In 1940, the Office of the Coordinator of Interamerican Affairs, a semi-independent agency of the U.S. State Department headed by Nelson Rockefeller, began operations. Shortwave signals to Latin America were regarded as vital to counter Nazi propaganda.[11] Initially, the Office of Coordination of Information sent releases to each station, but this was seen as an inefficient means of transmitting news. [5 ].

World War II: VOA Begins

In January 1942,[12] the U.S. government leased 15-minute blocks of time on each station, calling the program "The Voice of America," which included the Yankee Doodle interval signal. [13]

VOA was organized in 1942 under the Office of War Information with news programs aimed at areas in Japan and the south Pacific and in Europe and North Africa under the occupation of Nazi Germany and Japan. VOA began broadcasting on February 24, 1942. The initial announcement of the VOA stated, “Daily at this time, we shall speak to you about America and the war. The news may be good or bad. We shall tell you the truth.”[14] The Office of War Information took over VOA's operations when it was formed in mid 1942. The VOA reached an agreement with the British Broadcasting Corporation to share medium-wave transmitters in Britain, and expanded into Tunis in North Africa and Palermo and Bari, Italy as the Allies captured these territories. The OWI also set up the American Broadcasting Station in Europe [15].

Asian transmissions started with one transmitter in California in 1941; services were expanded by adding transmitters in Hawaii and, after recapture, the Philippines. [16].

By the end of the war, VOA had 39 transmitters and provided service in 40 languages. [17].Programming was broadcast from production centers in New York and San Francisco, with more than 1,000 programs originating from New York. Programming consisted of music, news, commentary, and relays of U.S. domestic programming, in addition to specialized VOA programming. [18]

About half of VOA’s services, including the Arabic service, were discontinued in 1945. [19]. Also in 1945, VOA was transferred to the Department of State.

The Cold War

In 1946, Voice of America was transferred to the jurisdiction of the Department of State.

In 1947, VOA started broadcasting in Russian with the intent to counter more harmful instances of Soviet propaganda directed against American leaders and policies.[20] The Soviet Union responded by initiating aggressive, electronic jamming of VOA broadcasts on 24 April 1949.[20]

Over the next few years, U.S. government debated the best role of the Voice of America.

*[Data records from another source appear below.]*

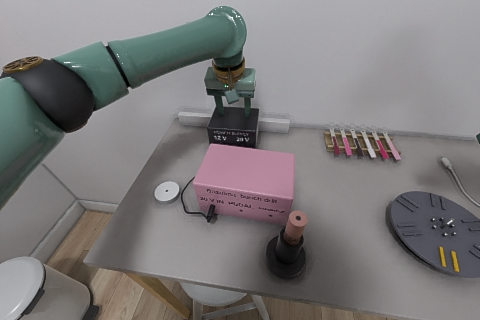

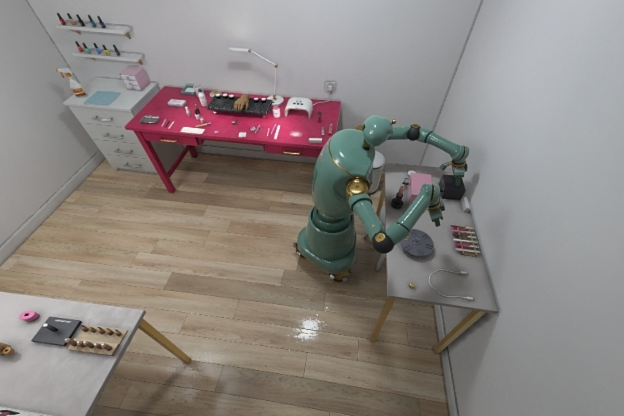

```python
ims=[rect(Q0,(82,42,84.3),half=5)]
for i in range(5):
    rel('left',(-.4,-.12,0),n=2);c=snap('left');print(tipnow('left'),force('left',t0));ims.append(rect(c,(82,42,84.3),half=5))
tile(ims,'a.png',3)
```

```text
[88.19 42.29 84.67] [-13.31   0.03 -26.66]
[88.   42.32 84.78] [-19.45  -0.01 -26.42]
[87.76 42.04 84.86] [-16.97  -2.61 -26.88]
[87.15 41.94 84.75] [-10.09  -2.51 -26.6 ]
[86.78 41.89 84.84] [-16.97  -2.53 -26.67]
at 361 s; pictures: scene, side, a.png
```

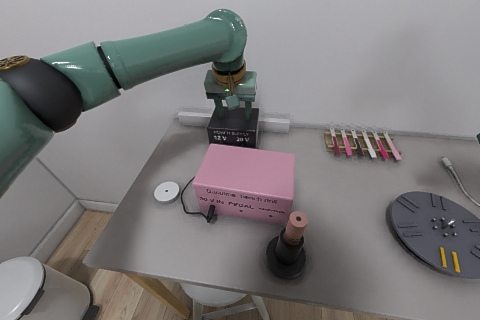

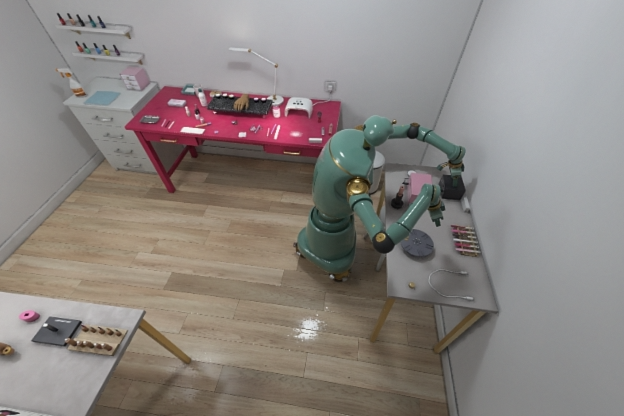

The decision was made to use VOA broadcasts as a part of its Foreign Policy to fight the propaganda of the Soviet Union and other countries.

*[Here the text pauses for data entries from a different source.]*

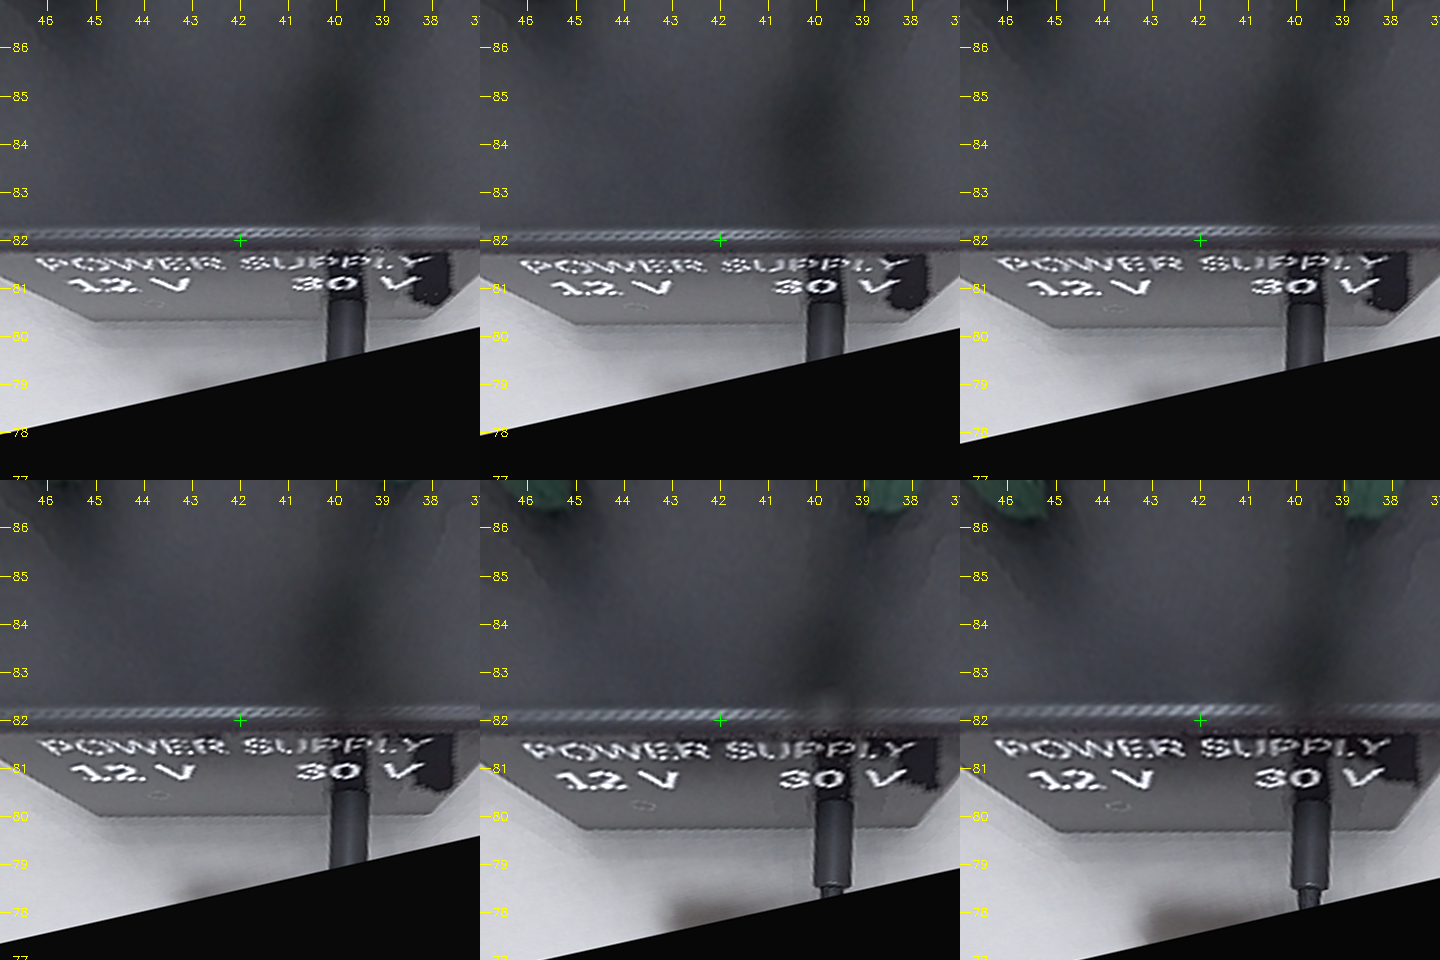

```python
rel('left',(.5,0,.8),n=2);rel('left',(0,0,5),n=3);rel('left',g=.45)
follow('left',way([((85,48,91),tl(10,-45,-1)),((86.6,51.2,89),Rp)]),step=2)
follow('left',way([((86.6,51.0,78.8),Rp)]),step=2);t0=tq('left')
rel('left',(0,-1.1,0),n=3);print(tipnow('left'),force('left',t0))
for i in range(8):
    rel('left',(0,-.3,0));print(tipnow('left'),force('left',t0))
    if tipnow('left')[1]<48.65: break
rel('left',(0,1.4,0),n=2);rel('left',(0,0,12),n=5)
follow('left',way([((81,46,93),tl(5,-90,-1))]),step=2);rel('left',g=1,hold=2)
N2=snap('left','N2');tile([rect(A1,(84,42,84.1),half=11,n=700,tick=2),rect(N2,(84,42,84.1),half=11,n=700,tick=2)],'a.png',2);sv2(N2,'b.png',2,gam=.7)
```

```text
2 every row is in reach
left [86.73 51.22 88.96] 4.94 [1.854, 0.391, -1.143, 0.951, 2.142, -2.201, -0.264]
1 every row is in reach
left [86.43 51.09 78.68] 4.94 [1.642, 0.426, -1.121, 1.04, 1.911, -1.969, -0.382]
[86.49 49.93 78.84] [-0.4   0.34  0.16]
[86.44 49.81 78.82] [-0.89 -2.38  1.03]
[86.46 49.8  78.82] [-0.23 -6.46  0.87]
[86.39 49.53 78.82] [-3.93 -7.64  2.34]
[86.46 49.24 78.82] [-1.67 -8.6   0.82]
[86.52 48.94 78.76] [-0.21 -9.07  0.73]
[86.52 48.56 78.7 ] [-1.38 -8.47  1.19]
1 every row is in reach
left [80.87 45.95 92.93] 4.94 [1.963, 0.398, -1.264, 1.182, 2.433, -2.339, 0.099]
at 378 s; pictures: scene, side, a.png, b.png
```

The Arabic service resumed on January 1, 1950, with a half-hour program. This program grew to 14.5 hours daily during the Suez Crisis of 1956, and was 6 hours a day by 1958. [21].

In 1952, the Voice of America installed a studio and relay facility aboard a converted U.S. Coast Guard cutter renamed Courier whose target audience was Russia and its allies. The Courier was originally intended to become the first in a fleet of mobile, radio broadcasting ships (see offshore radio) that built upon U.S. Navy experience during WWII in using warships as floating broadcasting stations. However, the Courier eventually dropped anchor off the island of Rhodes, Greece with permission of the Greek government to avoid being branded as a pirate radio broadcasting ship. This VOA offshore station stayed on the air until the 1960s when facilities were eventually provided on land. The Courier supplied training to engineers who later worked on several of the European commercial offshore broadcasting stations of the 1950s and 1960s.

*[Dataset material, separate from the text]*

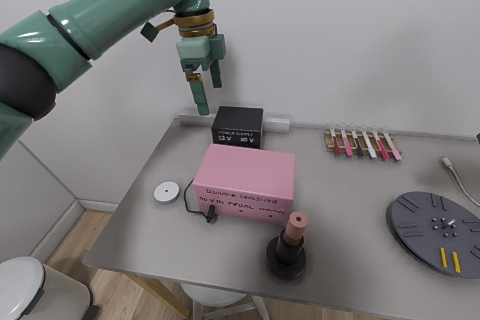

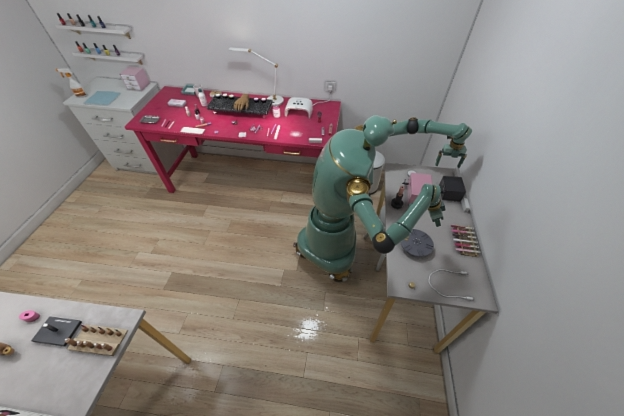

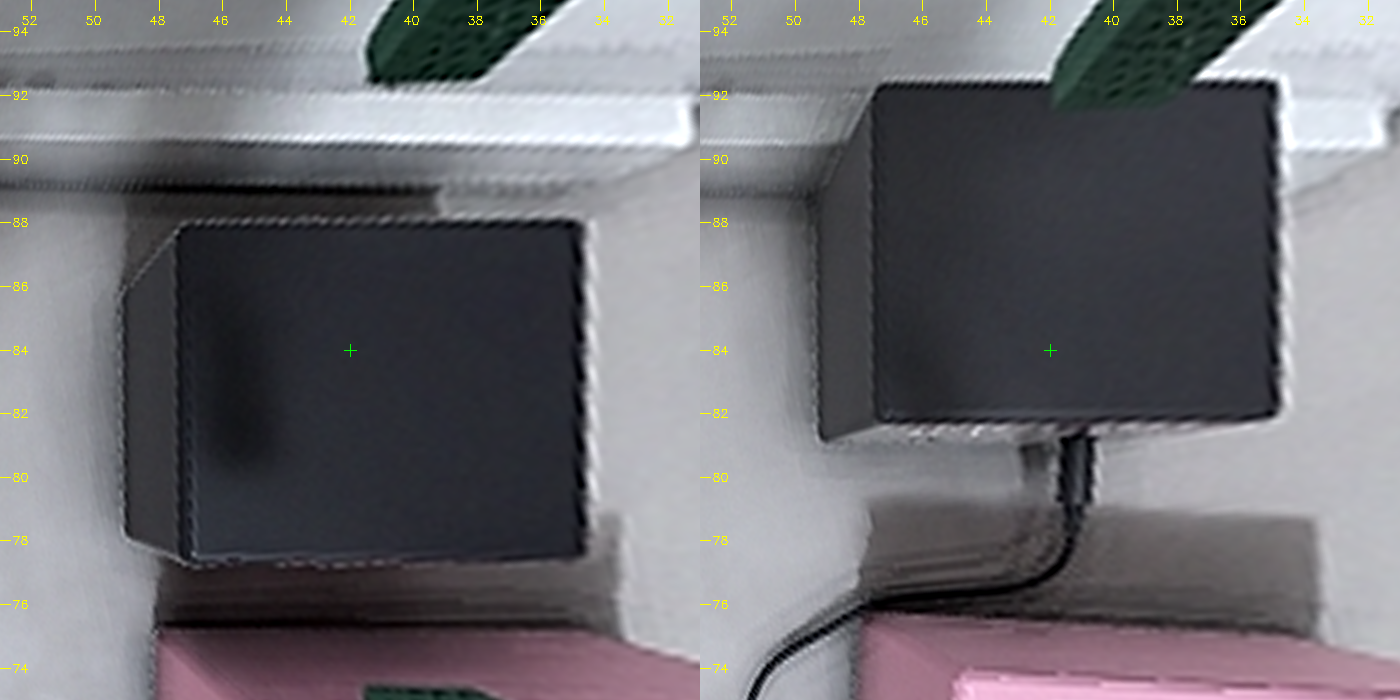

Control of the VOA passed from the State Department to the U.S. Information Agency when the latter was established in 1953. [22] to transmit worldwide, including to the countries behind the Iron Curtain and to the People's Republic of China (PRC). In the 1980s, the USIA established the WORLDNET satellite television service, and in 2004 WORLDNET was merged into VOA.

During the 1950s and 1960s, VOA broadcast American jazz, which was highly popular, world wide. For example, a program aimed at South Africa in 1956 broadcast 2 hours nightly, along with special programs such as “The Newport Jazz Festival”. This was done in association of tours by U.S. musicians, such as Dizzy Gillespie, Louis Armstrong, and Duke Ellington, sponsored by the State Department.[23]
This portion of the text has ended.